Havana’s Cafe Fortuna: A State or Private Establishment?
Daisy Valera
HAVANA TIMES— You open the door to Havana’s Café Fortuna – nestled beyond a steep set of steps – to the chimes of little bronze bells shaped like pagodas.
If it weren’t for the glass counter before you, you’d think you had mistakenly stumbled into the living room of some extravagant collector.
A thin layer of dust covers the shelves, vintage Zenik camaras, Russian nesting dolls, Selena-brand transistor radios and archaic reel-to-reel recorders that surround you.
Before you can put your finger on what the ghoulish rag-doll hidden behind the door, the metallic sheet advertising Candado-brand soap and the Soviet sailor cap have in common, a waitress hands you a menu and invites you to tour the rest of the place.
The cafe is an old house with three dimly-lit rooms and intensely-colored walls, a place where – curiously enough – the volume of the background music does not force customers to shout whilst conversing.
You can sit at a sewing table, inside a bathtub or on the landing of an old, wooden staircase that leads nowhere (or, perhaps, the attic where the hermit collector lives).
It might be hard to decide what you want to order with the 24 types of coffee-based drinks.
Since you’re in Cuba, you might be surprised by the fact the waitress does not point out that about half of the menu items aren’t actually available.
Also, the coffee served at Café Fortuna isn’t mixed with roasted chick-peas.
Sitting in the warm ambience of the café and smelling the sweet-tasting infusions, you can almost persuade yourself the collector actually exists, that he likes Picasso and has an obsession with typewriters.
When you’ve finished your coffee, these musings dissipate, inconsistencies begin to appear and questions arise.
Is this a State or a private establishment?
What private establishment makes wallpaper out of cutouts from Cuba’s Granma newspaper and statements by Hugo Chavez?
What State establishment doesn’t have apathetic waiters, monotonous menus and dreadful décor?
Located on 3rd and 28 streets, in Havana’s residential neighborhood of Miramar Playa, Café Fortuna is full the day through.
The menu includes a broad variety of infusions (from 0.70 to 2.75 Cuban Convertible Pesos), imported beer and light (mostly cheese-based) snacks.
The waitresses and waiters are kind and accommodating.
You just have to ask, and find out Café Fortuna first opened its doors in 2006 and – yes – is in fact State property.
It is run by the same State that has set up dodgy junk-food stands in most of Havana’s neighborhoods and, in the best of cases, literary cafes that have gradually run out of coffee and books over the years.
A visit to Café Fortuna and you might walk away thinking State management can actually work…at least in the nicer part of town.
Daisy – I love the fact that yes, you can actually be served coffee in a Cuban state coffee house…. from an intellectually inclined and caring server no less.
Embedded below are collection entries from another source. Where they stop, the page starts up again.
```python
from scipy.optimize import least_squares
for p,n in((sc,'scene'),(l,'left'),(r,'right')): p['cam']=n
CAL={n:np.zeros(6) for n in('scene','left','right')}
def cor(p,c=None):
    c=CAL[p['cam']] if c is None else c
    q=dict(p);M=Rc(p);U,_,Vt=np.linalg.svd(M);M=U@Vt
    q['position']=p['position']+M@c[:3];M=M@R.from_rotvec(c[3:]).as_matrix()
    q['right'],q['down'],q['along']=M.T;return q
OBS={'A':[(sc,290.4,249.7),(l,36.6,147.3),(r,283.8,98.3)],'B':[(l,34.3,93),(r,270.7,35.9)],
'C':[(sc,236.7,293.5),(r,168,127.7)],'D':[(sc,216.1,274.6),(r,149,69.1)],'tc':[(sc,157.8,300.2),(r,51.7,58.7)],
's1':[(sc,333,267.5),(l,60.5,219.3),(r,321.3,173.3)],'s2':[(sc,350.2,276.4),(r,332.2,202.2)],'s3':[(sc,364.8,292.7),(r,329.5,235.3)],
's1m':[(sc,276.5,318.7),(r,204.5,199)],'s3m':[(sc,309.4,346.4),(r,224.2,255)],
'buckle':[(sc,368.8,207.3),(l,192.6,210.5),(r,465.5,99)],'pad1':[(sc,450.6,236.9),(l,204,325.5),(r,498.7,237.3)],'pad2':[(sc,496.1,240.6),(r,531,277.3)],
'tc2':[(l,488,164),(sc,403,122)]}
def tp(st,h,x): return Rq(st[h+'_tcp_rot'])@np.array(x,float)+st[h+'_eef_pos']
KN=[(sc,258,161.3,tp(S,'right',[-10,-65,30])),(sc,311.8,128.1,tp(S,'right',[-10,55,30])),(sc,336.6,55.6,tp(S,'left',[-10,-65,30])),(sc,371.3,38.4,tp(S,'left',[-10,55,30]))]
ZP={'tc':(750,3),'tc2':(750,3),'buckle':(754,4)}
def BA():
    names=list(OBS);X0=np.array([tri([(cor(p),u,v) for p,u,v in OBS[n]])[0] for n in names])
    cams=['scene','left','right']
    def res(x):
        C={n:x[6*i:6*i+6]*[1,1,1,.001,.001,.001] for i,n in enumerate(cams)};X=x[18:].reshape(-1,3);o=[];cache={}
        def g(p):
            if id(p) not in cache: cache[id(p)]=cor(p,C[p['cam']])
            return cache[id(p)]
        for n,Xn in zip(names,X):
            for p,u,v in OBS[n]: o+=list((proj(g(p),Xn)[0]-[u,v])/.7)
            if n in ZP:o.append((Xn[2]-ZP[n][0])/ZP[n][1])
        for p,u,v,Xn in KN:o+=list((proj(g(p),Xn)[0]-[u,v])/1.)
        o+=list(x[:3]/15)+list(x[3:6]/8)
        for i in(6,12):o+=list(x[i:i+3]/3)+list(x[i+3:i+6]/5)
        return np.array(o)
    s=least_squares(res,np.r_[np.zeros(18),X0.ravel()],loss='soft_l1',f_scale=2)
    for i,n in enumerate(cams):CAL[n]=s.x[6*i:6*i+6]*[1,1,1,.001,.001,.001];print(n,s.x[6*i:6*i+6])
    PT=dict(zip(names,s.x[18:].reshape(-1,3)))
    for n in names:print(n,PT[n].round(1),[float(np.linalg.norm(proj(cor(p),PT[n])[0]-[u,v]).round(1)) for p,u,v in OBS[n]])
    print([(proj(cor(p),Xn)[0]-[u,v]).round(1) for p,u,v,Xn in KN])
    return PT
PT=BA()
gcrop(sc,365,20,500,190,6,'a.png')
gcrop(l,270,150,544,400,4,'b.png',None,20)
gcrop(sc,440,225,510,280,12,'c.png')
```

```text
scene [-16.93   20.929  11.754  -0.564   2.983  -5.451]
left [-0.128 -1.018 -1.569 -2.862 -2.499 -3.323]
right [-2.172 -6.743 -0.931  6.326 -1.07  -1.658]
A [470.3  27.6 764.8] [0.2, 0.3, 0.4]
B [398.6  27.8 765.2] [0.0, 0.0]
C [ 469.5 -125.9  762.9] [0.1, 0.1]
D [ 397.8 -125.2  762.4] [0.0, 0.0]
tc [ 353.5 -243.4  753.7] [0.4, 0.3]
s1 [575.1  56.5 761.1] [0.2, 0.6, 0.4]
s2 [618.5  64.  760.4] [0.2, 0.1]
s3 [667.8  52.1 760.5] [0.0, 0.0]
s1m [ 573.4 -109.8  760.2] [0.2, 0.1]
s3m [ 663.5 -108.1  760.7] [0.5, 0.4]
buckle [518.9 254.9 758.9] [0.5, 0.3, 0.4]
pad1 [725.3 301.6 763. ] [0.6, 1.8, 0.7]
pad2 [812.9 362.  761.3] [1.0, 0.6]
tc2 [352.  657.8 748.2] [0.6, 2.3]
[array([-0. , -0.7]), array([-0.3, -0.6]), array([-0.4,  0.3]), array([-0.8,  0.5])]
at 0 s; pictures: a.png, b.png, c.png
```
Not unlike a Starbucks near a gated community in an expensive zip code in the US. Gotta’ go where the money is and share from there. Our last meal out before leaving Havana a few months ago was a delicious filet exquisitely prepared at a state restaurant. We settled on the filet actually because 2 other items on the menu were not available that night. Often things in life work out for the best.
Who is that dodgy character smoking the Cuban in the back of the car?
Why imported beer? All the Cuban brands I had sipped aren’t to bad. If I remember
it correctly, Bucanero is mejor.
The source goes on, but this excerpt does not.